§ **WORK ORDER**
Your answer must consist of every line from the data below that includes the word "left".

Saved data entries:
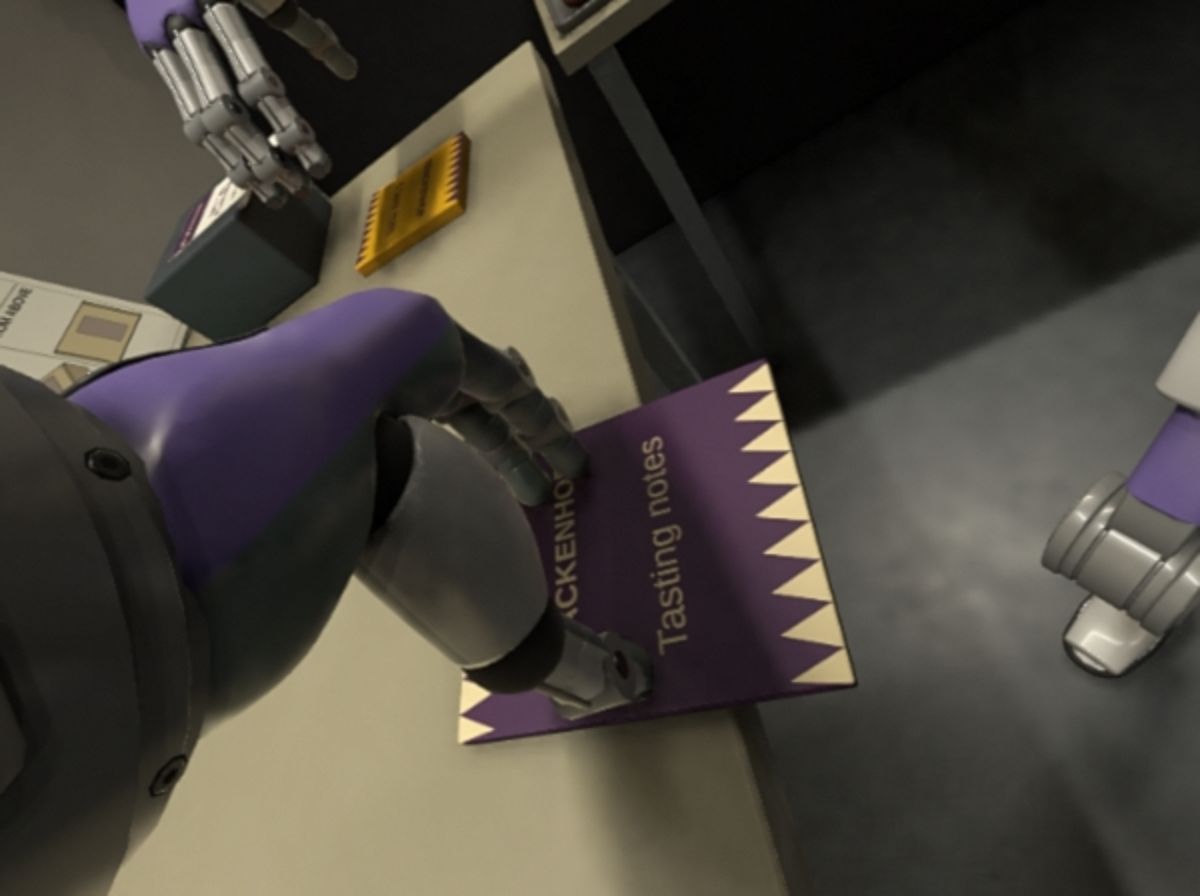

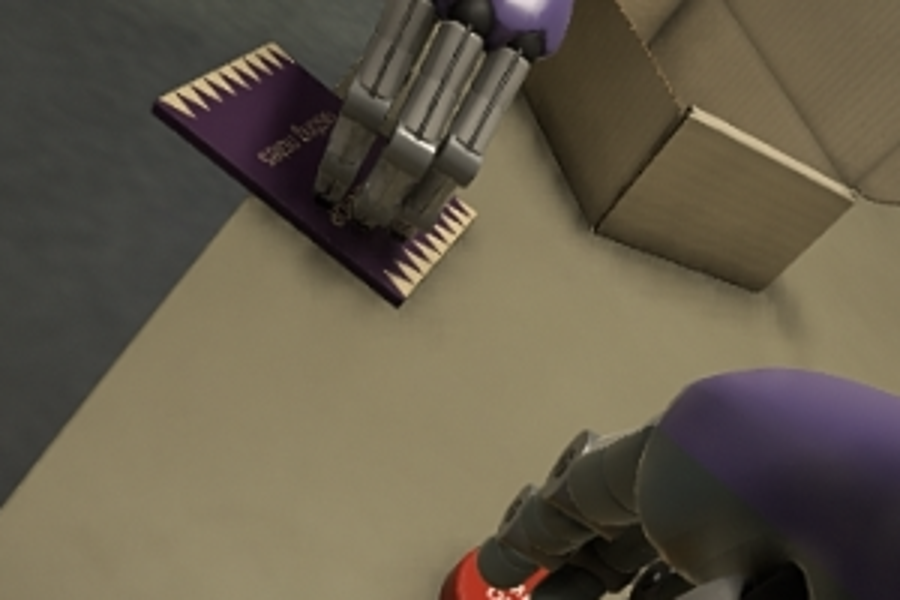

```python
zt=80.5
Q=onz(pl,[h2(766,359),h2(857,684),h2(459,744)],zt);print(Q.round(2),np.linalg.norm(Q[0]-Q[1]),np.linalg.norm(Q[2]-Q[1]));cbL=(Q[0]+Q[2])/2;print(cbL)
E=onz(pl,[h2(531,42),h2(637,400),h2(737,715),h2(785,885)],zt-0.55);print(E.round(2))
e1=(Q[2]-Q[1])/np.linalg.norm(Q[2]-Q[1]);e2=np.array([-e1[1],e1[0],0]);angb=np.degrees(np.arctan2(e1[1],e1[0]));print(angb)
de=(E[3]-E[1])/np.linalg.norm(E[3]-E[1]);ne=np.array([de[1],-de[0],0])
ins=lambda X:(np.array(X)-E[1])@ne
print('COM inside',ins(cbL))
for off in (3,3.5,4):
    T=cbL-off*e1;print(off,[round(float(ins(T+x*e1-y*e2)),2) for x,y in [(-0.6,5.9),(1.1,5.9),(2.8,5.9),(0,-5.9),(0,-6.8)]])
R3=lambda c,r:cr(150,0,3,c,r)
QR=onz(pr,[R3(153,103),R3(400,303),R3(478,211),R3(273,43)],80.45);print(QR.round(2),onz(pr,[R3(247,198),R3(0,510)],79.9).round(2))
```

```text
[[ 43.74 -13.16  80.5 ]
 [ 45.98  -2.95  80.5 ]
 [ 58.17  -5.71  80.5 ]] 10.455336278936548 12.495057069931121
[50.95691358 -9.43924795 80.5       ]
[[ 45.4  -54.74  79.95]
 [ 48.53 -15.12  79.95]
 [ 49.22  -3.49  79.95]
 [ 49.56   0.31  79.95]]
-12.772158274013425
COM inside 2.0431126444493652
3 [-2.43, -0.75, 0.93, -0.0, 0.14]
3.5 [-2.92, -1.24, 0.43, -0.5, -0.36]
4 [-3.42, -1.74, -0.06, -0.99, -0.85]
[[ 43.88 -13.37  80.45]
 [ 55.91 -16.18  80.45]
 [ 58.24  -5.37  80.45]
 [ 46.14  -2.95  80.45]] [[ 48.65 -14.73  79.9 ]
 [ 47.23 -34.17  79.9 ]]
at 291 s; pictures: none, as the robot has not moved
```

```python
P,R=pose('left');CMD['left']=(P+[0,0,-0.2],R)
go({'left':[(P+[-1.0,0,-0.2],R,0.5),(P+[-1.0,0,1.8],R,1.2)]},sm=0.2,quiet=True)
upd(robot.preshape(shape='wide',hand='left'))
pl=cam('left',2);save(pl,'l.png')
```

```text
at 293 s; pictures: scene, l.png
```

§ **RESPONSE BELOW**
P,R=pose('left');CMD['left']=(P+[0,0,-0.2],R)
go({'left':[(P+[-1.0,0,-0.2],R,0.5),(P+[-1.0,0,1.8],R,1.2)]},sm=0.2,quiet=True)
upd(robot.preshape(shape='wide',hand='left'))
pl=cam('left',2);save(pl,'l.png')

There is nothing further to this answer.